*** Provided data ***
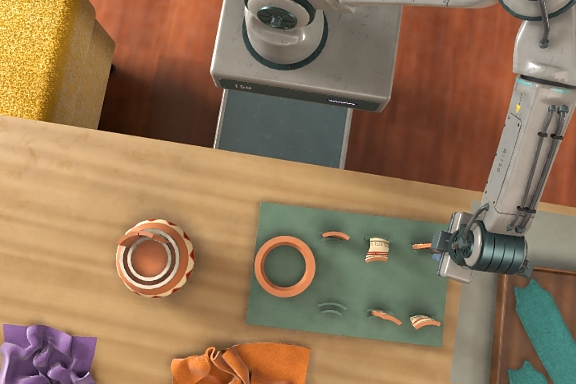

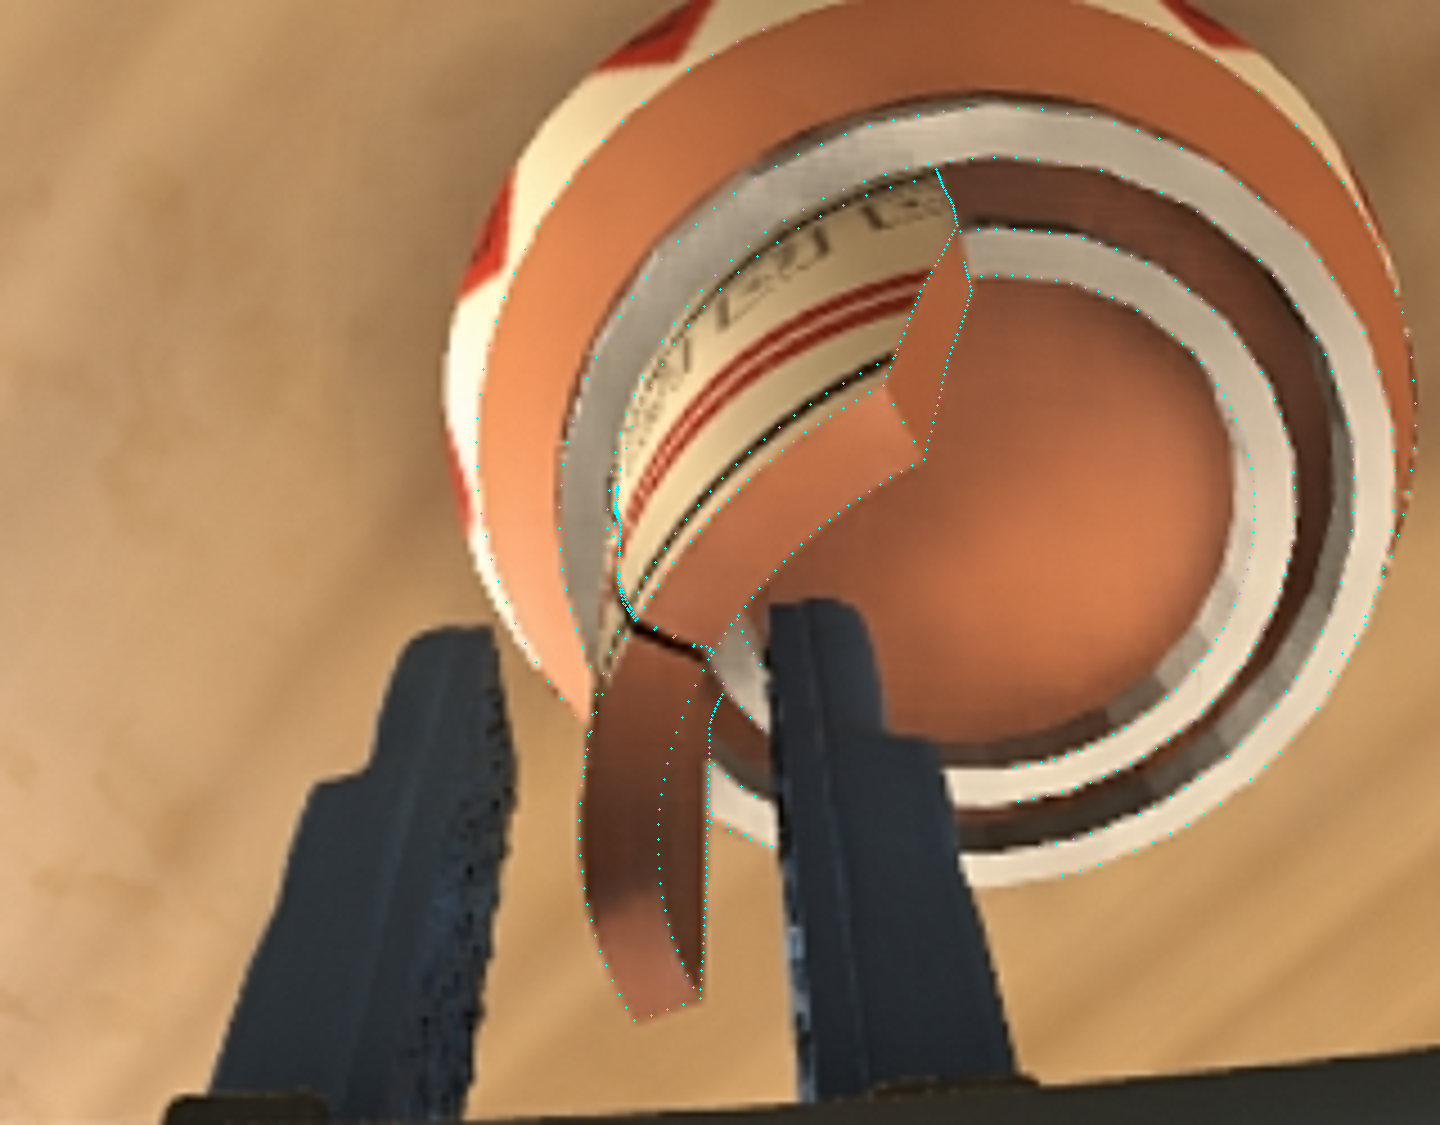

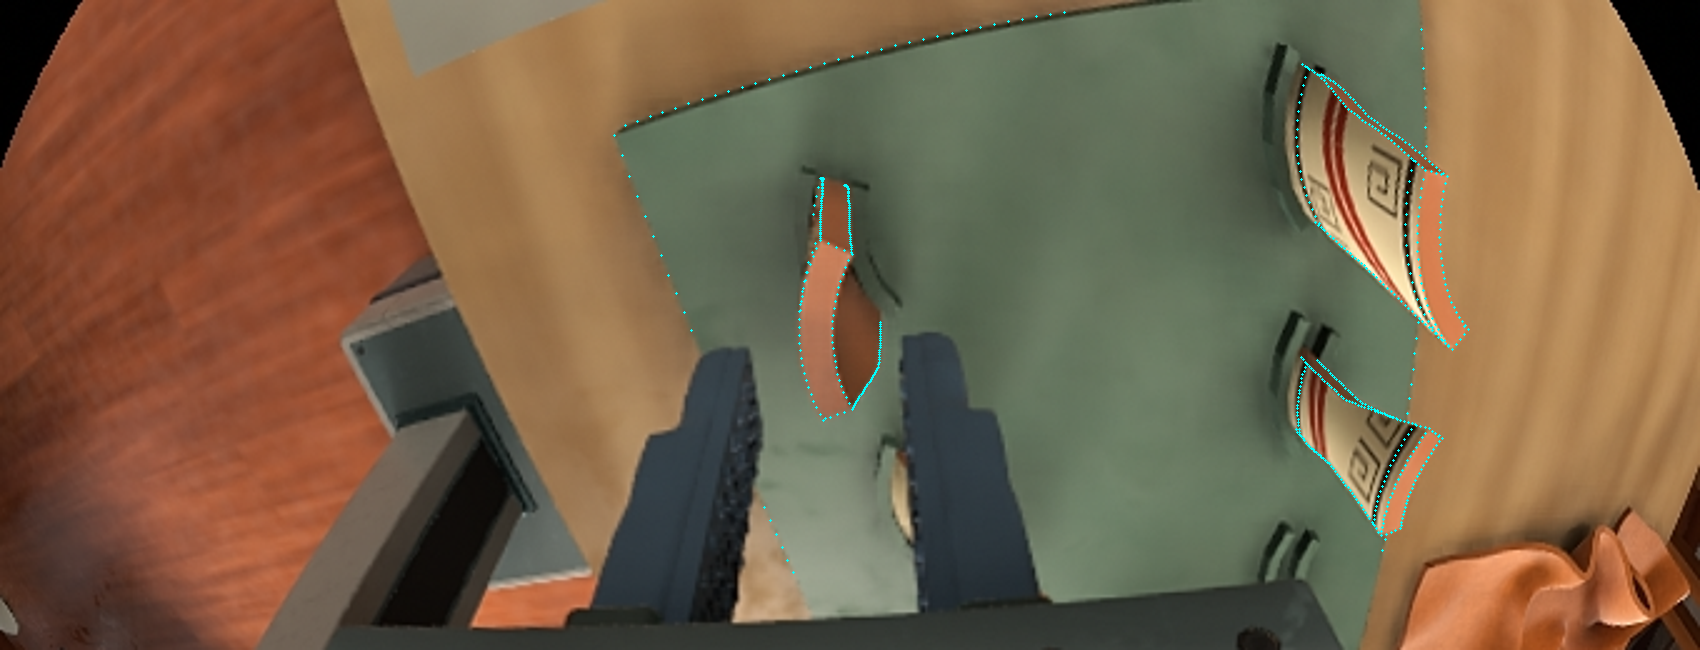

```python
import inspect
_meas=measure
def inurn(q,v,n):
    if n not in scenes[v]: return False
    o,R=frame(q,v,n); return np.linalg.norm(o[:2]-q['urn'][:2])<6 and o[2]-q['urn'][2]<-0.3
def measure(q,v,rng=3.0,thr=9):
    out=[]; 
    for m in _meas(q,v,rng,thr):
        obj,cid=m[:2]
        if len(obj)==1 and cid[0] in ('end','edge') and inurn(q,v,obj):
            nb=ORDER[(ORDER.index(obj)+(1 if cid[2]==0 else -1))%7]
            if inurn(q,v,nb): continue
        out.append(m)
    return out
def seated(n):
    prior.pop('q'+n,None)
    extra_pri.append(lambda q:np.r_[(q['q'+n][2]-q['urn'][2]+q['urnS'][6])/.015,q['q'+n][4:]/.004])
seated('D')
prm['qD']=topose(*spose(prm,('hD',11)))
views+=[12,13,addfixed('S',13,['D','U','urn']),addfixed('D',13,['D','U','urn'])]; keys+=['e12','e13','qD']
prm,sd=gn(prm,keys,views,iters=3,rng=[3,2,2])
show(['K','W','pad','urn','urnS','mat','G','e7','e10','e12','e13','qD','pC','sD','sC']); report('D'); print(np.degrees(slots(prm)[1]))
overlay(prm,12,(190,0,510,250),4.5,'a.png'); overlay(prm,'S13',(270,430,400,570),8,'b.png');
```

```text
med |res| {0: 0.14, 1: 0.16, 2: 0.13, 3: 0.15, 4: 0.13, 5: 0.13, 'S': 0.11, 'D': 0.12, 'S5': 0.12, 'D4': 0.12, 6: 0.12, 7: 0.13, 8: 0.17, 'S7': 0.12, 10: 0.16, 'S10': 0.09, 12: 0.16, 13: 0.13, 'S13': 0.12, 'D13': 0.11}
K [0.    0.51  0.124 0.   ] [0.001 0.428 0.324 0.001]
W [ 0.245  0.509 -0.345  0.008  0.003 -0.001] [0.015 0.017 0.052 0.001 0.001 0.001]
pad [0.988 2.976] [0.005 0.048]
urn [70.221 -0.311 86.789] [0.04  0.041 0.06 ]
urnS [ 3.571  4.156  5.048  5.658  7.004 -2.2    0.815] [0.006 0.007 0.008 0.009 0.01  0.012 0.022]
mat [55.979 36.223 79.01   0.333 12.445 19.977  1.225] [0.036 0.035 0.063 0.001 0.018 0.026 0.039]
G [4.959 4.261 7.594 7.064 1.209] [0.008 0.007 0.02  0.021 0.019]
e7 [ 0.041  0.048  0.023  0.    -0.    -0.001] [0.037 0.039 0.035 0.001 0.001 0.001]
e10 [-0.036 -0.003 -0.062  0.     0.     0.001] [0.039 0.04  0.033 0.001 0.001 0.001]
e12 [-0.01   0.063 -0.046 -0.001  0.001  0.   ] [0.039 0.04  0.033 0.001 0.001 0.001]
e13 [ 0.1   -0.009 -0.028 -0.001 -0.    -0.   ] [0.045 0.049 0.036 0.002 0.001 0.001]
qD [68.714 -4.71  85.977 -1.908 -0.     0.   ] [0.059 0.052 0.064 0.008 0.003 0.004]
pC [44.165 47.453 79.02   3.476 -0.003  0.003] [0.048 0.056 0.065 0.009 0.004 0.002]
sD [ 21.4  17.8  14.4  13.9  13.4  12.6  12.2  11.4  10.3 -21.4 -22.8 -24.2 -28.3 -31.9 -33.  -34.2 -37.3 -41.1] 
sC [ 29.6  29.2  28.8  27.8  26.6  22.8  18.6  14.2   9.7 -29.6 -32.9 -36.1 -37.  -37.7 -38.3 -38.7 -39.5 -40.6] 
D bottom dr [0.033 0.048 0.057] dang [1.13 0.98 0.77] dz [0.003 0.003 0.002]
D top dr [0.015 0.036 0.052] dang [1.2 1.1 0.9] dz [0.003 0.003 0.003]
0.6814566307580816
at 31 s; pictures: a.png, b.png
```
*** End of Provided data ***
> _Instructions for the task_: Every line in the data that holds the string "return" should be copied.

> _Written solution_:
    if n not in scenes[v]: return False
    o,R=frame(q,v,n); return np.linalg.norm(o[:2]-q['urn'][:2])<6 and o[2]-q['urn'][2]<-0.3
    return out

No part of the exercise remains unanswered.